The First Circuit Court of Appeals upheld a previous decision supporting Worcester’s ordinances prohibiting aggressive panhandling.

“The First Circuit upheld the district court decision not to enjoin the city from enforcing the ordinances,” said City Manager Edward Augustus in a statement. “The court agreed that the ordinances regulate behavior, not speech, and are motivated by legitimate and substantial public safety concerns.”

So if the fear women experience going to a clinic that performs abortions doesn’t warrant buffer zones due to legitimate and substantial public safety concerns, why should there be buffer zones imposed on panhandling?

A twitter conversation I had with Mayor Krauss offers a condensed back and forth that I found illuminating. After failing to format a screen shot, I’ll just reproduce the text:

Mayor Krauss: “aggressive panhandling” & “gauntlets” at abortion clinics. Of course you’re all consistently pro free speech? Or for controls? #mtpol

William Skink: .@MayorKrauss is there a history of panhandlers firebombing private property?

Mayor Krauss: “@madpoet19: is there a history of panhandlers firebombing…?”or stabbing businessmen to death? “Free speech” is the subject, not violence

William Skink: @MayorKrauss I think both confuse speech with physical acts of violence. to justify ban on sitting, example of woman chased by transient.

Mayor Krauss: “@madpoet19: “Intimidation”, “perceived threat” vs speech seems to be the issue with both. You protect speech w/o equivocation?

There was a little more, but that’s the gist.

To add a little more context to the juxtaposition of violence represented in the above tweets, my example of firebombing, which I mentioned earlier is just one of many terrorist tactics used by the anti-abortion extremists, was countered with the example of a random act of violence that left a prominent Billings photographer dead. And why did this man get stabbed? If you follow the logic of this Billings Gazette article, it’s because he gave money to panhandlers:

People who work near the Fargo Hotel Building, 14 N. 24th St., say the generosity of Michael S. Sample, 66, attracted a steady stream of panhandlers to the area and may have contributed to his death.

Sample died Thursday after being stabbed three times, allegedly by Zachariah James Wiseman, 23, who has been charged with deliberate homicide.

People were frequently seen knocking on the door of the building asking for money.

“Usually there’s about 10 to 15 people that come by,” said Tyler Myers, an alignment technician at Whalen Tire, 2318 First Ave. N., which is across the street from the Fargo Building. “Everybody knows he goes and gives out money for free.”

And here is how the Billings Gazette article rounds out its victim-blaming hit-piece on Michael Sample:

It is unclear whether Wiseman was homeless. Police records have an address for Wiseman in Billings, said Lt. Kevin Iffland. He is not listed as a transient.

There is no information on Wiseman’s occupation, Iffland said.

From across the street, Myers said he had seen Sample give people he believed to be transients cash on many occasions, cracking the door to his business or passing money directly through the mail slot. When he didn’t come to the door right away, people would wait or badger business people for long periods of time.

“Those guys were very persistent,” Myers said. “They would be knocking on his door for half an hour, an hour.”

Myers said his manager told him about an incident where Sample had been attacked by panhandlers in the past. But no reports had been made to the Billings Police Department, Iffland said.

Gene Burgad, owner of The Rex, which shares an alley with the Fargo Building, had made similar observations.

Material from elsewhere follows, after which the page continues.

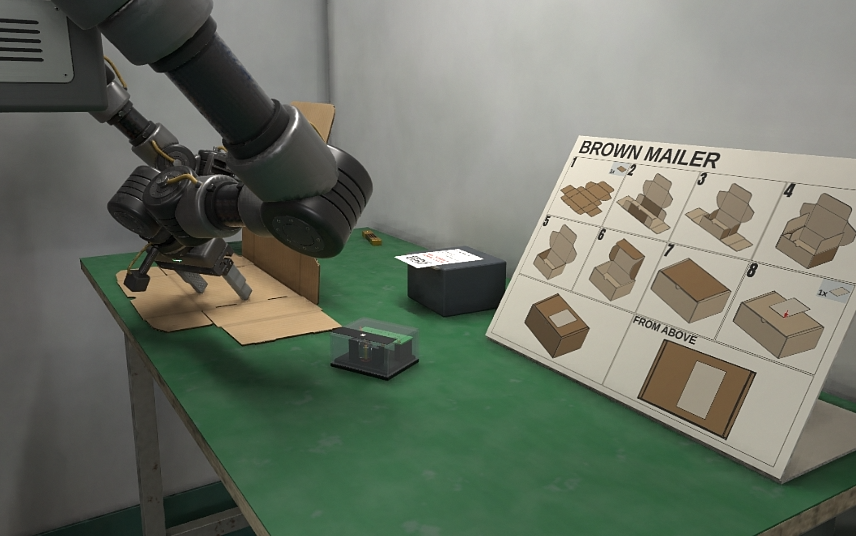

“He would give them money right out of his wallet,” Burgad said.

Burgad said employees occasionally have to ask panhandlers to leave their property when they stop at The Rex to ask for money.

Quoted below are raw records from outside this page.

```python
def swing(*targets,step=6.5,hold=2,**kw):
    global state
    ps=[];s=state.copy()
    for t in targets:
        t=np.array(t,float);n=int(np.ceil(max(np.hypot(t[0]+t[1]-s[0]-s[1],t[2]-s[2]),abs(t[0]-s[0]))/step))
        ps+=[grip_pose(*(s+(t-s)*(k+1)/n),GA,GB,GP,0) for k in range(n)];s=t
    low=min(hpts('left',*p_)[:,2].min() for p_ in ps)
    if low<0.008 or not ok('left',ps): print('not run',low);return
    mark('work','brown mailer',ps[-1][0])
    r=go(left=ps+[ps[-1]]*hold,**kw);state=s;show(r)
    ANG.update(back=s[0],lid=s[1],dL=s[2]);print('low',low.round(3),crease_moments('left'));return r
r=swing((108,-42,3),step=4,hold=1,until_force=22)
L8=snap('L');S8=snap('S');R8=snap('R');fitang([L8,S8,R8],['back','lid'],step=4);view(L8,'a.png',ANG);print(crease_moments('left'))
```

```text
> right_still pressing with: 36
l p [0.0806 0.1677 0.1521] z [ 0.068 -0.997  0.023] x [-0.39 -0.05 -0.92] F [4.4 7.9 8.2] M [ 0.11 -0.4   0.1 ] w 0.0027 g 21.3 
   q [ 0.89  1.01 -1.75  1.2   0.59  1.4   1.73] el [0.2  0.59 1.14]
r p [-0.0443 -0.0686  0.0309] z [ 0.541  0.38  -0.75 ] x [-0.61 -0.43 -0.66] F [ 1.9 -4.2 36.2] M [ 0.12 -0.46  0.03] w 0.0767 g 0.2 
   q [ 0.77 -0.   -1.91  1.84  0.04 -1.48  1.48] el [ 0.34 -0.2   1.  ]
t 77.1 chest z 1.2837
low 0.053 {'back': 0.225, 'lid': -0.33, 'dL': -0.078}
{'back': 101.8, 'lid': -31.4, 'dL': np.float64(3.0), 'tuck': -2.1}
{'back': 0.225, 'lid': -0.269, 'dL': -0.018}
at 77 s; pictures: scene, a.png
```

“There’s people that sometimes bug my customers,” Burgad said. “I will just walk to my car, and people will ask me for money, occasionally.”

It’s really sad this tragedy was immediately turned into a homeless/panhandling story when, as admitted in the article, it’s “unclear whether Wiseman was homeless.

The fear generated by stories like this ensure support for the constitutionally dubious buffer zones for panhandlers. But after yesterday’s Supreme Court ruling, supporters of these zones may want to rethink their approach.